Desde el principio de la Semana Santa, durante la celebración del Domingo de Ramos, nos había indicado este camino de confianza para levantarnos y «redescubrir que la vida no sirve, si no se sirve». «Y, ante Dios que nos sirve hasta dar la vida, pidamos, mirando al Crucificado, la gracia de vivir para servir. Procuremos acercarnos al que sufre, al que está solo y necesitado. No pensemos tanto en lo que nos falta, sino en el bien que podemos hacer», propuso, dirigiéndose en particular a los jóvenes para mostrarles «los verdaderos héroes» que están apareciendo en estos días, no los que tienen fama, dinero y éxito, sino «los que se dan a sí mismos para servir a los demás».

Durante la misa del Jueves Santo, comentando el gesto de Jesús lavando los pies de sus discípulos, el Papa habló de nuevo de esta importante dimensión de servicio como «una condición para entrar en el Reino de los Cielos». Rindió así un vibrante homenaje a los sacerdotes que ofrecen su vida por el Señor, a los sacerdotes servidores, entre los cuales ha muerto en Italia un centenar durante esos días atendiendo a los enfermos en los hospitales, con médicos, enfermeros... «Son los “santos de la puerta de al lado”, sacerdotes que dieron su vida sirviendo», dijo, llevando consigo al altar a todos sus hermanos sacerdotes, especialmente «a los sacerdotes calumniados».

Estos sacerdotes calumniados también estaban en nuestras oraciones la noche del Viernes Santo, siguiendo el Vía Crucis transmitido por Mondovisión desde la Plaza de San Pedro, en el emplazamiento del antiguo circo de Nerón donde solía tener lugar la crucifixión de los cristianos... Las meditaciones habían sido escritas por los presos, y los «Simón de Cirene de hoy» se iban turnando para llevar la cruz, entre ellos médicos y enfermeros que, a diario, alivian a los enfermos de Covid-19.

El lunes de Pascua, después de la oración del Regina Caeli - que sustituye a la del Ángelus desde la Vigilia Pascual hasta Pentecostés - Francisco elogió el papel de las mujeres que fueron los primeros testigos de la Resurrección, dando gracias a todas aquellas que ayudan a la sociedad actual a poner a la persona en el centro de sus preocupaciones, y no al dios-dinero. Finalmente, reanudando el ritmo de las misas matinales transmitidas desde su residencia en Santa Marta, continuó animándonos a rezar juntos «para que el Señor, en las dificultades de este tiempo, nos haga descubrir la comunión entre nosotros, la unidad que es superior a toda división».

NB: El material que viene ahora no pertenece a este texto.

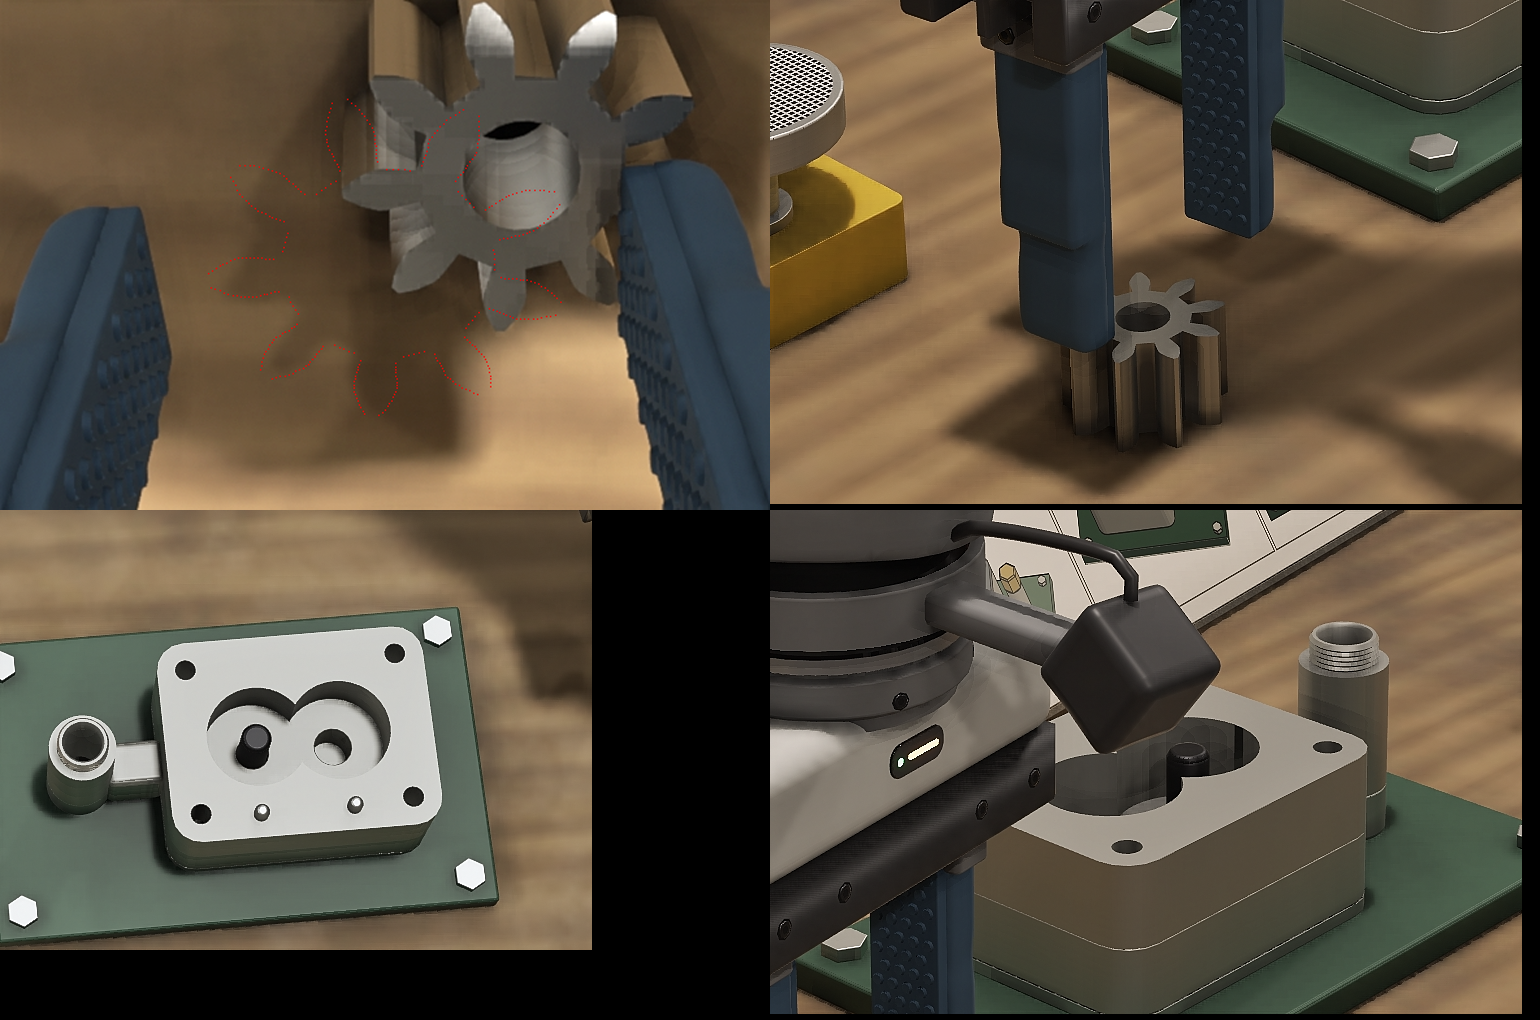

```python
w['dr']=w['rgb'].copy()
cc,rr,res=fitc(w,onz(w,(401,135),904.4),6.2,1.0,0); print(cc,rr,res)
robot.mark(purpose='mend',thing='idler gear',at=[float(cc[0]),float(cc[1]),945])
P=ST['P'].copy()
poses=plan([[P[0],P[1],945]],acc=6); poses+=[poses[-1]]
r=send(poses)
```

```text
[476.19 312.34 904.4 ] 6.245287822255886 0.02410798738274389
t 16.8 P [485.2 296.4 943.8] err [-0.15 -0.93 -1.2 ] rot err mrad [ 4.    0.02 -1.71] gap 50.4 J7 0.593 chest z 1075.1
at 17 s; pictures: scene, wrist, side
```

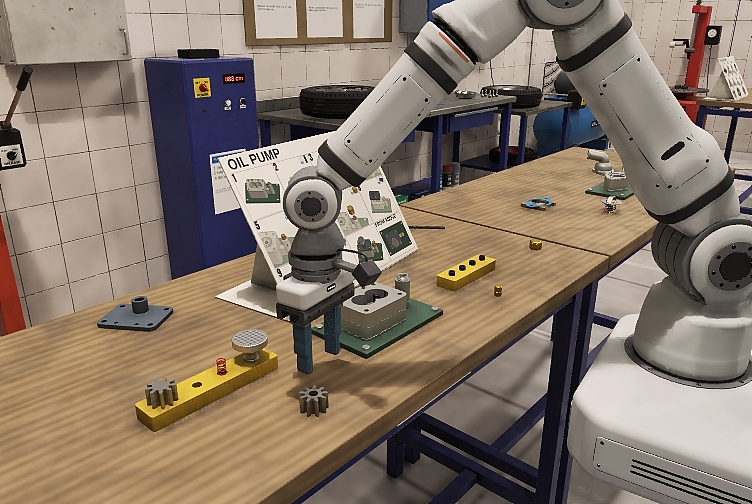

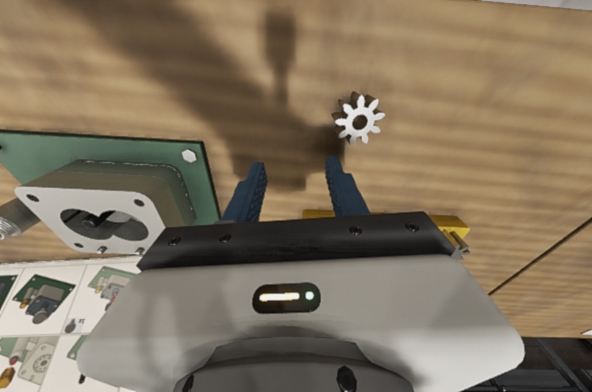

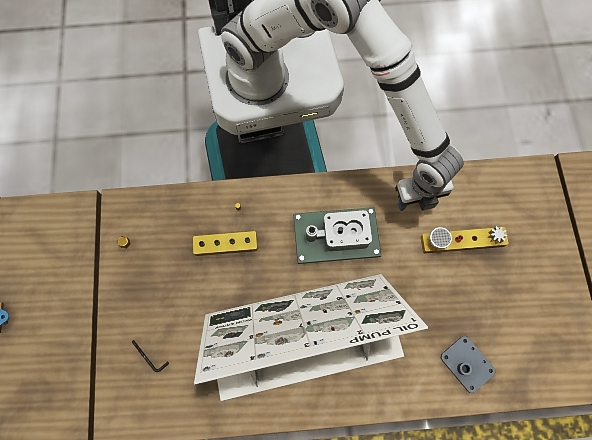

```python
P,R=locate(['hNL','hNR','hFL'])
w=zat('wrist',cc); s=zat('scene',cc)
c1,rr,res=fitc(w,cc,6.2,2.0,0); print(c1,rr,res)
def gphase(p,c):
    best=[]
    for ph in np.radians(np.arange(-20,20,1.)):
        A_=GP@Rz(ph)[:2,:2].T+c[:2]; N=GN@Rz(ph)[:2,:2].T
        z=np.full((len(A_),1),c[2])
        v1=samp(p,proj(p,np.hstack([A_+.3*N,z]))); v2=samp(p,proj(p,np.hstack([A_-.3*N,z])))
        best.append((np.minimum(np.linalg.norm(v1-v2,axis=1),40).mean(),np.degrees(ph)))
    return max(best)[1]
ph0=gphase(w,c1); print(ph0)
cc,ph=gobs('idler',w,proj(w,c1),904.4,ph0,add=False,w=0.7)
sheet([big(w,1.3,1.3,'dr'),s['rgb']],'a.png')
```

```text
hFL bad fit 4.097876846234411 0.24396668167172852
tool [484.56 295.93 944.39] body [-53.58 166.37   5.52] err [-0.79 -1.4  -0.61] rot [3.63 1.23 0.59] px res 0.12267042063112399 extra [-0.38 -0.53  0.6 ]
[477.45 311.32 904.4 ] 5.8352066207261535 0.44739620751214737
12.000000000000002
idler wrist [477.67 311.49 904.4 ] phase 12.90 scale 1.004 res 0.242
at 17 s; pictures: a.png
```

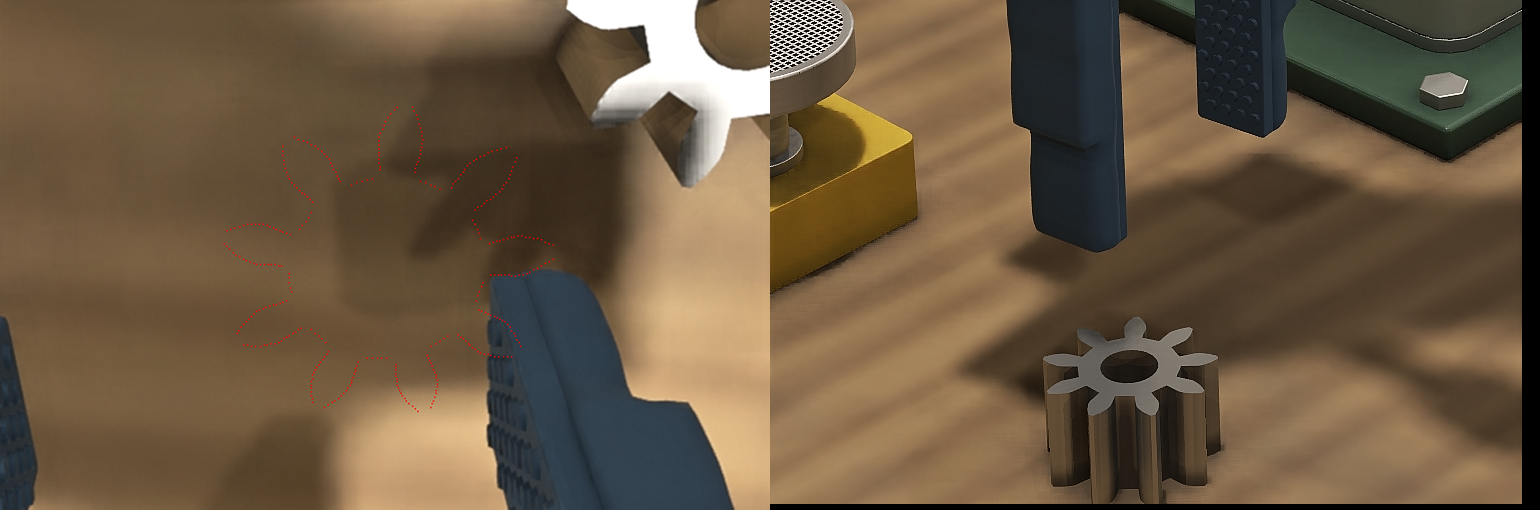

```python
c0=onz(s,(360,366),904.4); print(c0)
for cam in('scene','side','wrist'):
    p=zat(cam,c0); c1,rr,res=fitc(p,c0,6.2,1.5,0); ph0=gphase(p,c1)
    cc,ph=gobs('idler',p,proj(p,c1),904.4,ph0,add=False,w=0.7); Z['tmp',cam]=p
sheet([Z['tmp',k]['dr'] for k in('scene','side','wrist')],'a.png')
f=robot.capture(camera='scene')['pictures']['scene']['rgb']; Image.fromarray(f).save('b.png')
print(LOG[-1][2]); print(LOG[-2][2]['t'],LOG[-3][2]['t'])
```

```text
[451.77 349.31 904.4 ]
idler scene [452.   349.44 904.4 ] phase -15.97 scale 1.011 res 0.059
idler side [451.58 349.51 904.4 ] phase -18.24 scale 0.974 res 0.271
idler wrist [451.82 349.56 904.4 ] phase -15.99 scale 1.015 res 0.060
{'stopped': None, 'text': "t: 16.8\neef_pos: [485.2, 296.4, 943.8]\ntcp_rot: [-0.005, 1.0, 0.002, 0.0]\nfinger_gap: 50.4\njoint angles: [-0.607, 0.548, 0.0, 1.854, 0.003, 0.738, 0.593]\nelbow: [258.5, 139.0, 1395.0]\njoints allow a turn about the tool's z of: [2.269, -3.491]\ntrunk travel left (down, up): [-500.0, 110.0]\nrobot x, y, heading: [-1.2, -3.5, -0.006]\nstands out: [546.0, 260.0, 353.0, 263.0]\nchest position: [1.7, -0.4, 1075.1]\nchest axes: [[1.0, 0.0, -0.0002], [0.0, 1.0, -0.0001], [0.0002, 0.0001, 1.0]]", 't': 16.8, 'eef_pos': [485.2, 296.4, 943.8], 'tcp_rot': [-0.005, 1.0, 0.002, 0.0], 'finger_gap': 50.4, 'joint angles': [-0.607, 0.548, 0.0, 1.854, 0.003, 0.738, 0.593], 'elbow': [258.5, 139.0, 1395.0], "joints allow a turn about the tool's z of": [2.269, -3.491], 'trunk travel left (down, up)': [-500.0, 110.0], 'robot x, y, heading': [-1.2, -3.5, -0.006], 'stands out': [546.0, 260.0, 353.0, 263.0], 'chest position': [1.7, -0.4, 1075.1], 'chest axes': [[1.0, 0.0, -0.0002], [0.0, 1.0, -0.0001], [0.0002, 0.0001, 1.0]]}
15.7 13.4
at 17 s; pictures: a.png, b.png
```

Esta crisis, que ha cambiado el mundo en cien días, nos ha hecho sentir como miembros de una misma familia, dándonos cuenta de que la única solución para derrotar el mal planetario es cooperar y vivir juntos. El Triduo Pascual reforzó esta convicción a nivel espiritual, al hacernos más conscientes de la presencia de Cristo en nuestros hogares, resucitado donde vivimos, en las iglesias domésticas, en el mismo lugar donde se está preparando «el mundo de después»...

 

François Vayne


(Mayo 2020)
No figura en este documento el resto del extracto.